Jika skenario berjalan dengan lancar maka Bank Sentral Inggirs memperkirakan pada kuartal terakhir 2023 mendatang inflasi akan berada di angka 5% dan di tahun 2025 akan mencapai angka 2%.
Namun skenario ini dihantui kegagalan karena terjadi kenaikan harga di semua sektor perekonomian.
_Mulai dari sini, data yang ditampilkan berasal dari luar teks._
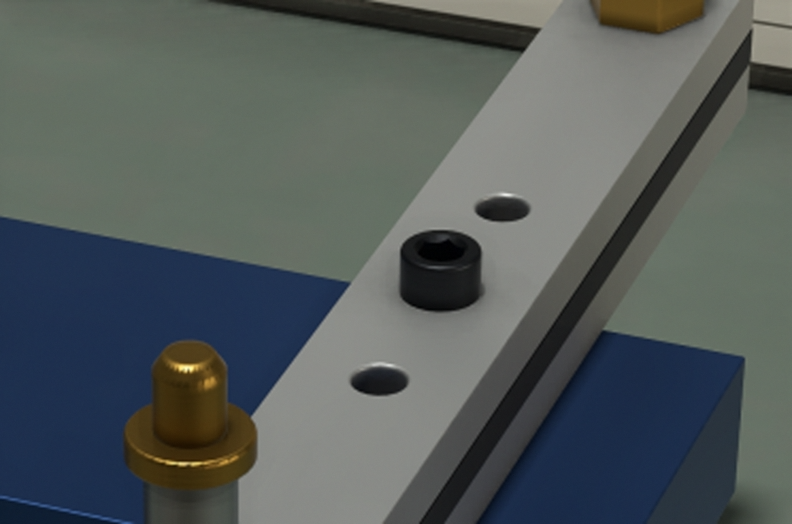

Di samping itu subsidi energi juga berkontribusi besar dalam inflasi ini, demikian juga dengan pasar kerja yang tidak menentu.
Inflasi yang sangat tinggi ini tentu saja menjadi isu utama sekaligus bola panas karena tahun depan akan ada pemilihan umum yang akan menentukan nasib Perdana Menteri Inggris Rishi Sunak
Tidak ada pilihan lain bagi pemerintah Inggris untuk mengendalikan inflasi ini selain mengurangi inflasi menjadi separuhnya, mengurangi utang dan menumbuhkan ekonomi.
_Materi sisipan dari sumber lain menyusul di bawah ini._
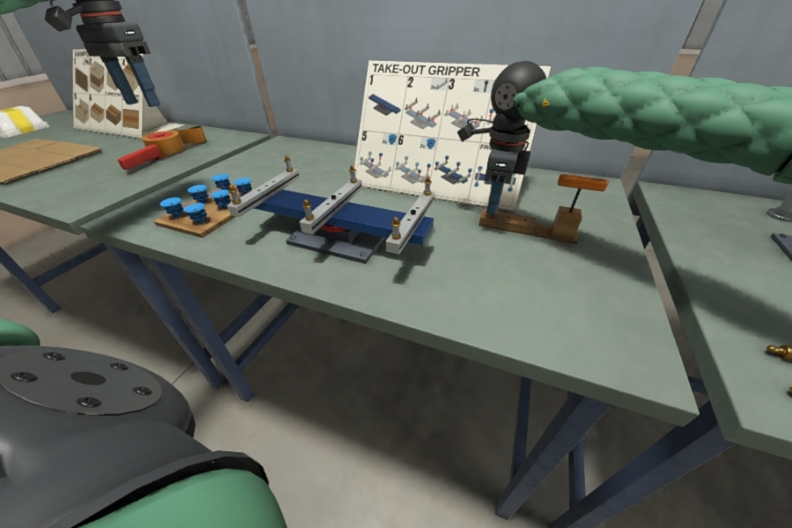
Jika diamati lebih dalam lagi maka titik dimana inflasi Inggris mulai tidak terkendali terjadi setelah invasi Rusia ke Ukraina pada bulan Februari 2022 lalu yang menyebabkan melonjaknya harga gas alam di seluruh wilayah Eropa.
Inggris yang juga menjadi pemain utama dalam menggalang sekutu menentang Rusia dalam konflik dengan Ukraina dengan cara menerapkan sangsi yang sangat ketat, kini sedang menuai badai.
Jadi tidak heran Inggris bersama Amerika dan sekutunya mencoba dengan cara apapun untuk mengakhiri perang Rusia dengan Ukraina dengan kemenangan Ukraina.
Namun di lapangan ternyata perang Rusia dan Ukraina yang semula diperkirakan akan berlangsung dengan cepat ternyata terus berpepanjangan dan sulit ditentukan akhirnya.
Sementara dampak kenaikan harga gas alam, bahan bakar dan bahan pangan sudah terlanjur melanda dan menghantam perekonomian dunia.